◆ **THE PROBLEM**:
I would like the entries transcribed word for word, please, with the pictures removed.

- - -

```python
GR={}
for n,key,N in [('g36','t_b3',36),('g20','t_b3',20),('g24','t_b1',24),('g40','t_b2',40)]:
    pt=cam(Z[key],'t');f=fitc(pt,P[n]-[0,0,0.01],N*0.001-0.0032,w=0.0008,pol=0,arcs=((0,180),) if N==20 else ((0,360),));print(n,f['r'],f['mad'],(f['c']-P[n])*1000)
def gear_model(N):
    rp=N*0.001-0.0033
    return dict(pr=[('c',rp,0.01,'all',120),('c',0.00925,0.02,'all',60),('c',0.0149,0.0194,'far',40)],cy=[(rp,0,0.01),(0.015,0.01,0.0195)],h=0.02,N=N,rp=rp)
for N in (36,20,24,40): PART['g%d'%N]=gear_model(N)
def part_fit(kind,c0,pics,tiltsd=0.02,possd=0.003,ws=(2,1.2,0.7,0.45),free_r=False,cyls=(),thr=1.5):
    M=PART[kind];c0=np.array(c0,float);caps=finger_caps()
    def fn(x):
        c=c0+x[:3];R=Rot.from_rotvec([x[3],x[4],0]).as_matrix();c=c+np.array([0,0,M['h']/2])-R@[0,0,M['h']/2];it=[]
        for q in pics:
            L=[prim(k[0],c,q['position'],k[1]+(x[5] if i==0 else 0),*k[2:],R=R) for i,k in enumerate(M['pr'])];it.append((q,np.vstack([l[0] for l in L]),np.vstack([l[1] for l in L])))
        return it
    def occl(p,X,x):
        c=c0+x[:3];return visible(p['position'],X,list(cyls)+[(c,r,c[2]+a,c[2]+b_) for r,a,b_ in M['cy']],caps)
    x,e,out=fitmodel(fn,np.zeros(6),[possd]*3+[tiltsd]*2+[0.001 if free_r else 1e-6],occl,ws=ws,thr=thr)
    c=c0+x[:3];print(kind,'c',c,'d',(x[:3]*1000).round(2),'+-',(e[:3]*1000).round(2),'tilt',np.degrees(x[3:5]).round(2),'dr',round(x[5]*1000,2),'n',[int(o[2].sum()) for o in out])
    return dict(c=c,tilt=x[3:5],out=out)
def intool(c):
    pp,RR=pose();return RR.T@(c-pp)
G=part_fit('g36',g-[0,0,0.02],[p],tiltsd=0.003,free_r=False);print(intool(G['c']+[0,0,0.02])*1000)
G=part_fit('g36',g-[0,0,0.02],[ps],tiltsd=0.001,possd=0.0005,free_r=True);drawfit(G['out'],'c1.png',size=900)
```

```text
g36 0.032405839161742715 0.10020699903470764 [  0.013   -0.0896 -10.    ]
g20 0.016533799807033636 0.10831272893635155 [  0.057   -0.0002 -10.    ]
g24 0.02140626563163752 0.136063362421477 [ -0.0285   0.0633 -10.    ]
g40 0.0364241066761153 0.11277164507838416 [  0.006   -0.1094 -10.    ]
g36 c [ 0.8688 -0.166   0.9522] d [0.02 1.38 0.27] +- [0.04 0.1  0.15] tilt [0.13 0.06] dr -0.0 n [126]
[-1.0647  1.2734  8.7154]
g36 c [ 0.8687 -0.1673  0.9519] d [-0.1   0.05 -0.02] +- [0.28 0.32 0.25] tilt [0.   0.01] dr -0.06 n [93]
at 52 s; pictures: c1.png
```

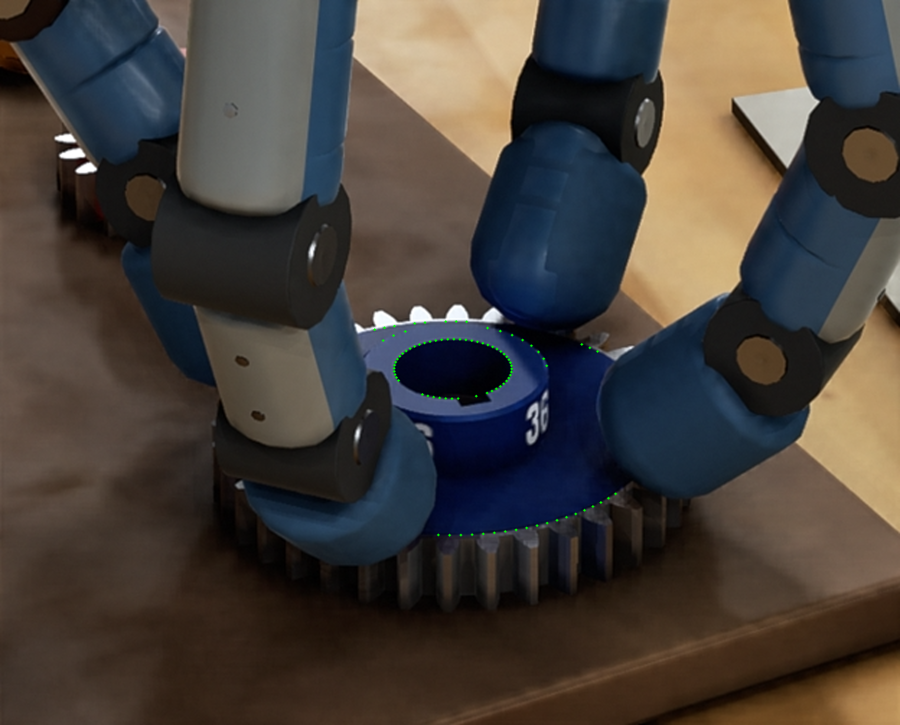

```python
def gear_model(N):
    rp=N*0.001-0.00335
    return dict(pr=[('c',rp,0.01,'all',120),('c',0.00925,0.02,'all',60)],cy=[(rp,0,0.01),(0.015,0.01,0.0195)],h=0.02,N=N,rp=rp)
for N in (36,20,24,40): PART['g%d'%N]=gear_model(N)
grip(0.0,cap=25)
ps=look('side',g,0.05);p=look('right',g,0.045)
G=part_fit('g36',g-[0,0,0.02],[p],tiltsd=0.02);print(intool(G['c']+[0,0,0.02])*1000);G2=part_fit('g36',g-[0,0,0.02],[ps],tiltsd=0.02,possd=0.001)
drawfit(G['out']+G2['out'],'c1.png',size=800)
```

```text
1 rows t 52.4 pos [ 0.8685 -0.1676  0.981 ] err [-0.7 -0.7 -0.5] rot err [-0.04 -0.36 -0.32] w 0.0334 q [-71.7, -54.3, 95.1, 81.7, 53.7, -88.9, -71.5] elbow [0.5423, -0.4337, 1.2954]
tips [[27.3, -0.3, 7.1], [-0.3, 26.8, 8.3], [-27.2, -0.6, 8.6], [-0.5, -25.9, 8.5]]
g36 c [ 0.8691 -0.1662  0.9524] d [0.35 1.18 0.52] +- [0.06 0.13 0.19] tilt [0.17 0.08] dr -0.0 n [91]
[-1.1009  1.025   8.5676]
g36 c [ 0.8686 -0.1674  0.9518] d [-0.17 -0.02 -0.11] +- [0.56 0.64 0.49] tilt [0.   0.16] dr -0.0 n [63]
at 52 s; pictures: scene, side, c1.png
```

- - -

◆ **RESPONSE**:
```python
GR={}
for n,key,N in [('g36','t_b3',36),('g20','t_b3',20),('g24','t_b1',24),('g40','t_b2',40)]:
    pt=cam(Z[key],'t');f=fitc(pt,P[n]-[0,0,0.01],N*0.001-0.0032,w=0.0008,pol=0,arcs=((0,180),) if N==20 else ((0,360),));print(n,f['r'],f['mad'],(f['c']-P[n])*1000)
def gear_model(N):
    rp=N*0.001-0.0033
    return dict(pr=[('c',rp,0.01,'all',120),('c',0.00925,0.02,'all',60),('c',0.0149,0.0194,'far',40)],cy=[(rp,0,0.01),(0.015,0.01,0.0195)],h=0.02,N=N,rp=rp)
for N in (36,20,24,40): PART['g%d'%N]=gear_model(N)
def part_fit(kind,c0,pics,tiltsd=0.02,possd=0.003,ws=(2,1.2,0.7,0.45),free_r=False,cyls=(),thr=1.5):
    M=PART[kind];c0=np.array(c0,float);caps=finger_caps()
    def fn(x):
        c=c0+x[:3];R=Rot.from_rotvec([x[3],x[4],0]).as_matrix();c=c+np.array([0,0,M['h']/2])-R@[0,0,M['h']/2];it=[]
        for q in pics:
            L=[prim(k[0],c,q['position'],k[1]+(x[5] if i==0 else 0),*k[2:],R=R) for i,k in enumerate(M['pr'])];it.append((q,np.vstack([l[0] for l in L]),np.vstack([l[1] for l in L])))
        return it
    def occl(p,X,x):
        c=c0+x[:3];return visible(p['position'],X,list(cyls)+[(c,r,c[2]+a,c[2]+b_) for r,a,b_ in M['cy']],caps)
    x,e,out=fitmodel(fn,np.zeros(6),[possd]*3+[tiltsd]*2+[0.001 if free_r else 1e-6],occl,ws=ws,thr=thr)
    c=c0+x[:3];print(kind,'c',c,'d',(x[:3]*1000).round(2),'+-',(e[:3]*1000).round(2),'tilt',np.degrees(x[3:5]).round(2),'dr',round(x[5]*1000,2),'n',[int(o[2].sum()) for o in out])
    return dict(c=c,tilt=x[3:5],out=out)
def intool(c):
    pp,RR=pose();return RR.T@(c-pp)
G=part_fit('g36',g-[0,0,0.02],[p],tiltsd=0.003,free_r=False);print(intool(G['c']+[0,0,0.02])*1000)
G=part_fit('g36',g-[0,0,0.02],[ps],tiltsd=0.001,possd=0.0005,free_r=True);drawfit(G['out'],'c1.png',size=900)
```

```text
g36 0.032405839161742715 0.10020699903470764 [  0.013   -0.0896 -10.    ]
g20 0.016533799807033636 0.10831272893635155 [  0.057   -0.0002 -10.    ]
g24 0.02140626563163752 0.136063362421477 [ -0.0285   0.0633 -10.    ]
g40 0.0364241066761153 0.11277164507838416 [  0.006   -0.1094 -10.    ]
g36 c [ 0.8688 -0.166   0.9522] d [0.02 1.38 0.27] +- [0.04 0.1  0.15] tilt [0.13 0.06] dr -0.0 n [126]
[-1.0647  1.2734  8.7154]
g36 c [ 0.8687 -0.1673  0.9519] d [-0.1   0.05 -0.02] +- [0.28 0.32 0.25] tilt [0.   0.01] dr -0.06 n [93]
at 52 s; pictures: c1.png
```


```python
def gear_model(N):
    rp=N*0.001-0.00335
    return dict(pr=[('c',rp,0.01,'all',120),('c',0.00925,0.02,'all',60)],cy=[(rp,0,0.01),(0.015,0.01,0.0195)],h=0.02,N=N,rp=rp)
for N in (36,20,24,40): PART['g%d'%N]=gear_model(N)
grip(0.0,cap=25)
ps=look('side',g,0.05);p=look('right',g,0.045)
G=part_fit('g36',g-[0,0,0.02],[p],tiltsd=0.02);print(intool(G['c']+[0,0,0.02])*1000);G2=part_fit('g36',g-[0,0,0.02],[ps],tiltsd=0.02,possd=0.001)
drawfit(G['out']+G2['out'],'c1.png',size=800)
```

```text
1 rows t 52.4 pos [ 0.8685 -0.1676  0.981 ] err [-0.7 -0.7 -0.5] rot err [-0.04 -0.36 -0.32] w 0.0334 q [-71.7, -54.3, 95.1, 81.7, 53.7, -88.9, -71.5] elbow [0.5423, -0.4337, 1.2954]
tips [[27.3, -0.3, 7.1], [-0.3, 26.8, 8.3], [-27.2, -0.6, 8.6], [-0.5, -25.9, 8.5]]
g36 c [ 0.8691 -0.1662  0.9524] d [0.35 1.18 0.52] +- [0.06 0.13 0.19] tilt [0.17 0.08] dr -0.0 n [91]
[-1.1009  1.025   8.5676]
g36 c [ 0.8686 -0.1674  0.9518] d [-0.17 -0.02 -0.11] +- [0.56 0.64 0.49] tilt [0.   0.16] dr -0.0 n [63]
at 52 s; pictures: scene, side, c1.png
```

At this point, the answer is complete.